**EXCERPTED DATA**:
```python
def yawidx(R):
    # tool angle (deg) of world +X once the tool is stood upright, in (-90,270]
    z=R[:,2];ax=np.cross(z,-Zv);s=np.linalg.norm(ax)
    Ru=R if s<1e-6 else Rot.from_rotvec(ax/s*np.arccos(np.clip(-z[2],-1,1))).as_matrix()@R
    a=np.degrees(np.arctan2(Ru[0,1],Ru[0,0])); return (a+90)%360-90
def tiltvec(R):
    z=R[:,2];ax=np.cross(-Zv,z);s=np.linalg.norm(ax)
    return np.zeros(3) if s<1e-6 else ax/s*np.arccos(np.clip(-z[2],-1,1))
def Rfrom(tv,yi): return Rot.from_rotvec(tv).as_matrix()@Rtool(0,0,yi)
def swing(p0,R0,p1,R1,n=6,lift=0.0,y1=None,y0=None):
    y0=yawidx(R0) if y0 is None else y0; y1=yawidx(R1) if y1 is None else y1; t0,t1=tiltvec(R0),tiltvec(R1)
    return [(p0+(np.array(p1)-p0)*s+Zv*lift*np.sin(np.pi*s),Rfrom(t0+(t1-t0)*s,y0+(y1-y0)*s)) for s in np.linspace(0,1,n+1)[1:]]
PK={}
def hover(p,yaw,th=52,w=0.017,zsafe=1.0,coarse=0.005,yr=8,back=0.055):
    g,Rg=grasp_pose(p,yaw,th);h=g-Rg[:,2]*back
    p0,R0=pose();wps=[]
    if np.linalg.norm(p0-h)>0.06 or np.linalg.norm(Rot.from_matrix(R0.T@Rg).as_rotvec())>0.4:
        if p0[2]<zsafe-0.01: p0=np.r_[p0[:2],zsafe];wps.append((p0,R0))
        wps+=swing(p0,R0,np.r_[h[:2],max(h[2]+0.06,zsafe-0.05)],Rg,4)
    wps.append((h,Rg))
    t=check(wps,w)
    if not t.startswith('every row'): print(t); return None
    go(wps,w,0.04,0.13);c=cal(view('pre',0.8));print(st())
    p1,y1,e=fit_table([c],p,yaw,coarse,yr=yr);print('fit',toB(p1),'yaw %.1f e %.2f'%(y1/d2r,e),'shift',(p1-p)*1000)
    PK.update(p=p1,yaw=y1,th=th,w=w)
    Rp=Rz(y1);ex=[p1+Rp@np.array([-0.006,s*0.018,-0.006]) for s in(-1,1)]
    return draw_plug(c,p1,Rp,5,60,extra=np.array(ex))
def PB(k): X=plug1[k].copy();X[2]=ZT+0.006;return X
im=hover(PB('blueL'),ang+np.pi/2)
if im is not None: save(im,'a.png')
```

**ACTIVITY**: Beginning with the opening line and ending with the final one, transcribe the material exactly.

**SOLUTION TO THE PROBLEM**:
```python
def yawidx(R):
    # tool angle (deg) of world +X once the tool is stood upright, in (-90,270]
    z=R[:,2];ax=np.cross(z,-Zv);s=np.linalg.norm(ax)
    Ru=R if s<1e-6 else Rot.from_rotvec(ax/s*np.arccos(np.clip(-z[2],-1,1))).as_matrix()@R
    a=np.degrees(np.arctan2(Ru[0,1],Ru[0,0])); return (a+90)%360-90
def tiltvec(R):
    z=R[:,2];ax=np.cross(-Zv,z);s=np.linalg.norm(ax)
    return np.zeros(3) if s<1e-6 else ax/s*np.arccos(np.clip(-z[2],-1,1))
def Rfrom(tv,yi): return Rot.from_rotvec(tv).as_matrix()@Rtool(0,0,yi)
def swing(p0,R0,p1,R1,n=6,lift=0.0,y1=None,y0=None):
    y0=yawidx(R0) if y0 is None else y0; y1=yawidx(R1) if y1 is None else y1; t0,t1=tiltvec(R0),tiltvec(R1)
    return [(p0+(np.array(p1)-p0)*s+Zv*lift*np.sin(np.pi*s),Rfrom(t0+(t1-t0)*s,y0+(y1-y0)*s)) for s in np.linspace(0,1,n+1)[1:]]
PK={}
def hover(p,yaw,th=52,w=0.017,zsafe=1.0,coarse=0.005,yr=8,back=0.055):
    g,Rg=grasp_pose(p,yaw,th);h=g-Rg[:,2]*back
    p0,R0=pose();wps=[]
    if np.linalg.norm(p0-h)>0.06 or np.linalg.norm(Rot.from_matrix(R0.T@Rg).as_rotvec())>0.4:
        if p0[2]<zsafe-0.01: p0=np.r_[p0[:2],zsafe];wps.append((p0,R0))
        wps+=swing(p0,R0,np.r_[h[:2],max(h[2]+0.06,zsafe-0.05)],Rg,4)
    wps.append((h,Rg))
    t=check(wps,w)
    if not t.startswith('every row'): print(t); return None
    go(wps,w,0.04,0.13);c=cal(view('pre',0.8));print(st())
    p1,y1,e=fit_table([c],p,yaw,coarse,yr=yr);print('fit',toB(p1),'yaw %.1f e %.2f'%(y1/d2r,e),'shift',(p1-p)*1000)
    PK.update(p=p1,yaw=y1,th=th,w=w)
    Rp=Rz(y1);ex=[p1+Rp@np.array([-0.006,s*0.018,-0.006]) for s in(-1,1)]
    return draw_plug(c,p1,Rp,5,60,extra=np.array(ex))
def PB(k): X=plug1[k].copy();X[2]=ZT+0.006;return X
im=hover(PB('blueL'),ang+np.pi/2)
if im is not None: save(im,'a.png')
```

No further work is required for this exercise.